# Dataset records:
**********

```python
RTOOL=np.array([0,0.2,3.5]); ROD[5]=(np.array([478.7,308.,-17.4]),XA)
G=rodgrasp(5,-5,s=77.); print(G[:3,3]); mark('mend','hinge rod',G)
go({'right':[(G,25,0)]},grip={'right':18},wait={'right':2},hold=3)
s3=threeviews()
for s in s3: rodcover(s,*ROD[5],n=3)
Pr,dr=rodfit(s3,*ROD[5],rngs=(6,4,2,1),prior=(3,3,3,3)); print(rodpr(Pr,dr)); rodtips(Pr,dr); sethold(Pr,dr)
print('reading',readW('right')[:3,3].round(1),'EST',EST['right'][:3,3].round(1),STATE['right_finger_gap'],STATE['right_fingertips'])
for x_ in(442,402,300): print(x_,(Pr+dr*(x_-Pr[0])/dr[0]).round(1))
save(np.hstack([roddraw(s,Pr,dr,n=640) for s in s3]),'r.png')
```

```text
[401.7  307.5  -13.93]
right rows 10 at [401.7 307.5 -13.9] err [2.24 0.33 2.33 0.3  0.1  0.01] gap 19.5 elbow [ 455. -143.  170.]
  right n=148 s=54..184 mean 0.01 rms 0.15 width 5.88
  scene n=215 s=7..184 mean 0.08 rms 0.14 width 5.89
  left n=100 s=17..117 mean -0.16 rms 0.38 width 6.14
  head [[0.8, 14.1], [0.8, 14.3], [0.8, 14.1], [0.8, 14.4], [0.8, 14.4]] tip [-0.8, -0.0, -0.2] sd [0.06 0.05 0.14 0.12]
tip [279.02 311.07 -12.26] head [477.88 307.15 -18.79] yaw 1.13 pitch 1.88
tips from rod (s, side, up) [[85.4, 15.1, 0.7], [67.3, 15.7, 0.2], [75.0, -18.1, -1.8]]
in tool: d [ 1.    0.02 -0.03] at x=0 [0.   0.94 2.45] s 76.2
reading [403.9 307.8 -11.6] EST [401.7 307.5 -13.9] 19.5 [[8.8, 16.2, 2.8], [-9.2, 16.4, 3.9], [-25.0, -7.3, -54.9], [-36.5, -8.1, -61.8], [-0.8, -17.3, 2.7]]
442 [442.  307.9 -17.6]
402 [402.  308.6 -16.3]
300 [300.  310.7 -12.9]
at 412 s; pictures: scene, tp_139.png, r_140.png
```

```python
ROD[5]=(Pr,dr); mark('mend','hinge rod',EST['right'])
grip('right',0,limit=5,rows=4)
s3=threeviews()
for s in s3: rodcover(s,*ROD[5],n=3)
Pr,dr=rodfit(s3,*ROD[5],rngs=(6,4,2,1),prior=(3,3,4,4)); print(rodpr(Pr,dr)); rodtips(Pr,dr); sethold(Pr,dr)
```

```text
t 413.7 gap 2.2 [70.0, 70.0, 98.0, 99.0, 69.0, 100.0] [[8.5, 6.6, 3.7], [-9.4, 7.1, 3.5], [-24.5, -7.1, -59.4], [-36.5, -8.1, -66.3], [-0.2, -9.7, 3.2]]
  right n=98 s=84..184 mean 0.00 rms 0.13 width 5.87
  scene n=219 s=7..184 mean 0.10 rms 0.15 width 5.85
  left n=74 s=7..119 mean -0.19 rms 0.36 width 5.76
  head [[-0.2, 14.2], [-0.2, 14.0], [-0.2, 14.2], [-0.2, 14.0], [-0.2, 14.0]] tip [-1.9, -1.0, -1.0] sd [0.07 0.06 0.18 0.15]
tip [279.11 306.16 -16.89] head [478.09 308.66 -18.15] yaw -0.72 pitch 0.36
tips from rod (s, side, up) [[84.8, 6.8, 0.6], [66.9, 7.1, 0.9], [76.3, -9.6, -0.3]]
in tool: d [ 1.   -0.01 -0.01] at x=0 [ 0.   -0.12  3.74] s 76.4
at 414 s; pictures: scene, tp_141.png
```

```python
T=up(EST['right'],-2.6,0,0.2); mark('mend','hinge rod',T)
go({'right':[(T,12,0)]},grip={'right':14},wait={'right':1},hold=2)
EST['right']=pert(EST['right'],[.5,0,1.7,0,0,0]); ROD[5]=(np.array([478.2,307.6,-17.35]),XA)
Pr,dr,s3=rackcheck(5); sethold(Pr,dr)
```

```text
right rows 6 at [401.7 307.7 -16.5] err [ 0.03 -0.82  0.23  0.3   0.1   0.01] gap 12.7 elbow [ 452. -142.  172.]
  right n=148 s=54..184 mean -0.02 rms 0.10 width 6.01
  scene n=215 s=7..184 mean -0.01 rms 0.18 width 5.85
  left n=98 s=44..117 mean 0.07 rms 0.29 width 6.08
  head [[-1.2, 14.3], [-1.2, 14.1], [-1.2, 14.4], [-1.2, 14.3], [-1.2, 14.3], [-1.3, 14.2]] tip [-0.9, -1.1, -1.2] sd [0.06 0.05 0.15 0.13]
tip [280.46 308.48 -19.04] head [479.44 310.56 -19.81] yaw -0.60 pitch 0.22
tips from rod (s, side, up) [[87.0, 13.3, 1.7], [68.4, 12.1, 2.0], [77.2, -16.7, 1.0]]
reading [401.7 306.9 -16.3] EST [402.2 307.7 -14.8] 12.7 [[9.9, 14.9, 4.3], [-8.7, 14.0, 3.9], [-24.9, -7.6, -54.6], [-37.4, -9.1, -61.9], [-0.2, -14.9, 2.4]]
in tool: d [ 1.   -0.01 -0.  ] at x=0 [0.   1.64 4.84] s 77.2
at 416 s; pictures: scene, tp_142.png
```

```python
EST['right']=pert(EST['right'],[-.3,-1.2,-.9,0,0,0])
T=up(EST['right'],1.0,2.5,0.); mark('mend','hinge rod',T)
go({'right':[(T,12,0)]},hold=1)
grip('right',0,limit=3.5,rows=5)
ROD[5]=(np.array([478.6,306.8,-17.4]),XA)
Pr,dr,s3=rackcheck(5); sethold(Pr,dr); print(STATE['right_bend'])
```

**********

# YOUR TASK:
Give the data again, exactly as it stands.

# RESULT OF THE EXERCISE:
```python
RTOOL=np.array([0,0.2,3.5]); ROD[5]=(np.array([478.7,308.,-17.4]),XA)
G=rodgrasp(5,-5,s=77.); print(G[:3,3]); mark('mend','hinge rod',G)
go({'right':[(G,25,0)]},grip={'right':18},wait={'right':2},hold=3)
s3=threeviews()
for s in s3: rodcover(s,*ROD[5],n=3)
Pr,dr=rodfit(s3,*ROD[5],rngs=(6,4,2,1),prior=(3,3,3,3)); print(rodpr(Pr,dr)); rodtips(Pr,dr); sethold(Pr,dr)
print('reading',readW('right')[:3,3].round(1),'EST',EST['right'][:3,3].round(1),STATE['right_finger_gap'],STATE['right_fingertips'])
for x_ in(442,402,300): print(x_,(Pr+dr*(x_-Pr[0])/dr[0]).round(1))
save(np.hstack([roddraw(s,Pr,dr,n=640) for s in s3]),'r.png')
```

```text
[401.7  307.5  -13.93]
right rows 10 at [401.7 307.5 -13.9] err [2.24 0.33 2.33 0.3  0.1  0.01] gap 19.5 elbow [ 455. -143.  170.]
  right n=148 s=54..184 mean 0.01 rms 0.15 width 5.88
  scene n=215 s=7..184 mean 0.08 rms 0.14 width 5.89
  left n=100 s=17..117 mean -0.16 rms 0.38 width 6.14
  head [[0.8, 14.1], [0.8, 14.3], [0.8, 14.1], [0.8, 14.4], [0.8, 14.4]] tip [-0.8, -0.0, -0.2] sd [0.06 0.05 0.14 0.12]
tip [279.02 311.07 -12.26] head [477.88 307.15 -18.79] yaw 1.13 pitch 1.88
tips from rod (s, side, up) [[85.4, 15.1, 0.7], [67.3, 15.7, 0.2], [75.0, -18.1, -1.8]]
in tool: d [ 1.    0.02 -0.03] at x=0 [0.   0.94 2.45] s 76.2
reading [403.9 307.8 -11.6] EST [401.7 307.5 -13.9] 19.5 [[8.8, 16.2, 2.8], [-9.2, 16.4, 3.9], [-25.0, -7.3, -54.9], [-36.5, -8.1, -61.8], [-0.8, -17.3, 2.7]]
442 [442.  307.9 -17.6]
402 [402.  308.6 -16.3]
300 [300.  310.7 -12.9]
at 412 s; pictures: scene, tp_139.png, r_140.png
```

```python
ROD[5]=(Pr,dr); mark('mend','hinge rod',EST['right'])
grip('right',0,limit=5,rows=4)
s3=threeviews()
for s in s3: rodcover(s,*ROD[5],n=3)
Pr,dr=rodfit(s3,*ROD[5],rngs=(6,4,2,1),prior=(3,3,4,4)); print(rodpr(Pr,dr)); rodtips(Pr,dr); sethold(Pr,dr)
```

```text
t 413.7 gap 2.2 [70.0, 70.0, 98.0, 99.0, 69.0, 100.0] [[8.5, 6.6, 3.7], [-9.4, 7.1, 3.5], [-24.5, -7.1, -59.4], [-36.5, -8.1, -66.3], [-0.2, -9.7, 3.2]]
  right n=98 s=84..184 mean 0.00 rms 0.13 width 5.87
  scene n=219 s=7..184 mean 0.10 rms 0.15 width 5.85
  left n=74 s=7..119 mean -0.19 rms 0.36 width 5.76
  head [[-0.2, 14.2], [-0.2, 14.0], [-0.2, 14.2], [-0.2, 14.0], [-0.2, 14.0]] tip [-1.9, -1.0, -1.0] sd [0.07 0.06 0.18 0.15]
tip [279.11 306.16 -16.89] head [478.09 308.66 -18.15] yaw -0.72 pitch 0.36
tips from rod (s, side, up) [[84.8, 6.8, 0.6], [66.9, 7.1, 0.9], [76.3, -9.6, -0.3]]
in tool: d [ 1.   -0.01 -0.01] at x=0 [ 0.   -0.12  3.74] s 76.4
at 414 s; pictures: scene, tp_141.png
```

```python
T=up(EST['right'],-2.6,0,0.2); mark('mend','hinge rod',T)
go({'right':[(T,12,0)]},grip={'right':14},wait={'right':1},hold=2)
EST['right']=pert(EST['right'],[.5,0,1.7,0,0,0]); ROD[5]=(np.array([478.2,307.6,-17.35]),XA)
Pr,dr,s3=rackcheck(5); sethold(Pr,dr)
```

```text
right rows 6 at [401.7 307.7 -16.5] err [ 0.03 -0.82  0.23  0.3   0.1   0.01] gap 12.7 elbow [ 452. -142.  172.]
  right n=148 s=54..184 mean -0.02 rms 0.10 width 6.01
  scene n=215 s=7..184 mean -0.01 rms 0.18 width 5.85
  left n=98 s=44..117 mean 0.07 rms 0.29 width 6.08
  head [[-1.2, 14.3], [-1.2, 14.1], [-1.2, 14.4], [-1.2, 14.3], [-1.2, 14.3], [-1.3, 14.2]] tip [-0.9, -1.1, -1.2] sd [0.06 0.05 0.15 0.13]
tip [280.46 308.48 -19.04] head [479.44 310.56 -19.81] yaw -0.60 pitch 0.22
tips from rod (s, side, up) [[87.0, 13.3, 1.7], [68.4, 12.1, 2.0], [77.2, -16.7, 1.0]]
reading [401.7 306.9 -16.3] EST [402.2 307.7 -14.8] 12.7 [[9.9, 14.9, 4.3], [-8.7, 14.0, 3.9], [-24.9, -7.6, -54.6], [-37.4, -9.1, -61.9], [-0.2, -14.9, 2.4]]
in tool: d [ 1.   -0.01 -0.  ] at x=0 [0.   1.64 4.84] s 77.2
at 416 s; pictures: scene, tp_142.png
```

```python
EST['right']=pert(EST['right'],[-.3,-1.2,-.9,0,0,0])
T=up(EST['right'],1.0,2.5,0.); mark('mend','hinge rod',T)
go({'right':[(T,12,0)]},hold=1)
grip('right',0,limit=3.5,rows=5)
ROD[5]=(np.array([478.6,306.8,-17.4]),XA)
Pr,dr,s3=rackcheck(5); sethold(Pr,dr); print(STATE['right_bend'])
```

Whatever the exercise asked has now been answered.